Not a great or essential Vietnam movie, but a good one.
The Holy Mountain (1973)
It’s tempting to leave the review at that (I certainly did on Letterboxd) – any attempt to fully describe The Holy Mountain is going to get bogged down in itself. Stripped to the minimum, it is a tale of a thief (Horacio Salinas) who is taken in by an alchemist (writer/director Alejandro Jodorowsky himself) for his plot to assemble the most powerful people in the land, run them through an accelerated enlightenment program, and using these newly-minted masters to assault the table of the nine immortals who sit atop the Holy Mountain, and take their place as gods.
To say the journey is psychedelic and surreal is understating matters. The first half hour is nearly speechless, one bizarre image after another. As a vendor at a long-ago convention told me, “If you like seeing toads dressed in Aztec costumes get blown up, this is the movie for you.” Once we start getting introduced to the Alchemist’s chosen, “the most powerful people on the planet”, we shift into the increasingly absurd and humor so black it absorbs any light in its presence. These are awful people creating everything that is wrong in the world, and one is concerned that these are not the types of people you want to ascend to godhood – until you consider it later (especially if you’re an old hippie like myself) and you realize the Alchemist knows exactly what he is doing – these are the people that need to be taken out of the World, for the World’s own good. (Also, as the Alchemist proves earlier, the purest gold is made from shit)
If there is an actual flaw in the movie (for me, anyway – this flick is an incredibly subjective experience) it’s the voyage to the Holy Mountain and the rituals/exercises the party has to go through for enlightenment. But I’ll also concede that it all seems old hat to me because in my sophomore year – about this time – my unbearably cool young English teacher, Mrs. Watson, recommended Carlos Castaneda to me. And in the bright remove of those early 70s, it is amazing to me that those books were in my school library. Still, one can’t tell a tale of shamanism without showing some shamanism, so here we are.
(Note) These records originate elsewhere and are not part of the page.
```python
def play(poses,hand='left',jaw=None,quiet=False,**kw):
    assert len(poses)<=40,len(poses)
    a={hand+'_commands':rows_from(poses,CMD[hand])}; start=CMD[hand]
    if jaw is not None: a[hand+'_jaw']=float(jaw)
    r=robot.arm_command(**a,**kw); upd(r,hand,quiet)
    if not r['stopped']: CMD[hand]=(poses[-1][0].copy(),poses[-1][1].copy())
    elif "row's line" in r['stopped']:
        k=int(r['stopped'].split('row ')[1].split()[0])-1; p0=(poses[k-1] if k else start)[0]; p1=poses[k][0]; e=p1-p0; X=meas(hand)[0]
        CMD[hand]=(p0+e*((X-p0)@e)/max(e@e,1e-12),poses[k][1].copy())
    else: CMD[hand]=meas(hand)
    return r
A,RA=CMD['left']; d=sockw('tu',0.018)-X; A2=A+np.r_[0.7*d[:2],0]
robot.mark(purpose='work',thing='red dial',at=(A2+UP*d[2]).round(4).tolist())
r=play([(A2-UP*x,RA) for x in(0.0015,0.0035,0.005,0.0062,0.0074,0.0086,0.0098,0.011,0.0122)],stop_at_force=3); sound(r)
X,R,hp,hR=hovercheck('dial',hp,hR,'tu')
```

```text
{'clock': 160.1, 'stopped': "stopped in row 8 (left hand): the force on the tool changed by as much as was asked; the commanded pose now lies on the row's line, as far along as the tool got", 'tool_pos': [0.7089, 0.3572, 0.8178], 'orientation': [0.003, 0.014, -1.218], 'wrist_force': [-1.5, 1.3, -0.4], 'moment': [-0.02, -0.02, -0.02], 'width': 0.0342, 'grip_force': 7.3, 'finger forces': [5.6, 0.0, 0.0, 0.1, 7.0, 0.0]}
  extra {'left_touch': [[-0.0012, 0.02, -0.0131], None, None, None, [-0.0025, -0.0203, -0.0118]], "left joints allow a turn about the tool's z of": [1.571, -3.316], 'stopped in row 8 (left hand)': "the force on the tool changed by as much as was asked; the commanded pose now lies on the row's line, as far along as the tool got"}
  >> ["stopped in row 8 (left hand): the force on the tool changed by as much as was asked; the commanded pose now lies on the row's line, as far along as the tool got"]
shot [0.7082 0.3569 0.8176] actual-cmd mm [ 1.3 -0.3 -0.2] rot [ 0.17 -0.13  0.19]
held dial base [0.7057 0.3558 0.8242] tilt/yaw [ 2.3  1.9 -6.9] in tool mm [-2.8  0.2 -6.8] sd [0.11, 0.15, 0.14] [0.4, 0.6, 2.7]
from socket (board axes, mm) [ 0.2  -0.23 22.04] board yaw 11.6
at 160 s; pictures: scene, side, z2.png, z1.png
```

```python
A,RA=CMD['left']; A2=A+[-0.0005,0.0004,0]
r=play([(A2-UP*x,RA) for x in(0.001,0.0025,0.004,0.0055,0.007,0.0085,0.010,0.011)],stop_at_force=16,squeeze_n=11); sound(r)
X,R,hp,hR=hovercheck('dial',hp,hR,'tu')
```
Apparently The Holy Mountain was going to be the most expensive Mexican movie ever made, but wound up costing less than its projected $1.5 million budget. As with Jodorowsky’s other works, the imagery is rich and lush, and I’m surprised he brought it in for less than that. It is colorful, spellbinding, and absolutely berserk. You’re either going to watch it, or not. Personally, I advise watching it. Unlike some, I’m going to advise watching it sober, or at least as far away from any actual psychotropics as you can get. I won’t be responsible for anyone ignoring that particular piece of advice.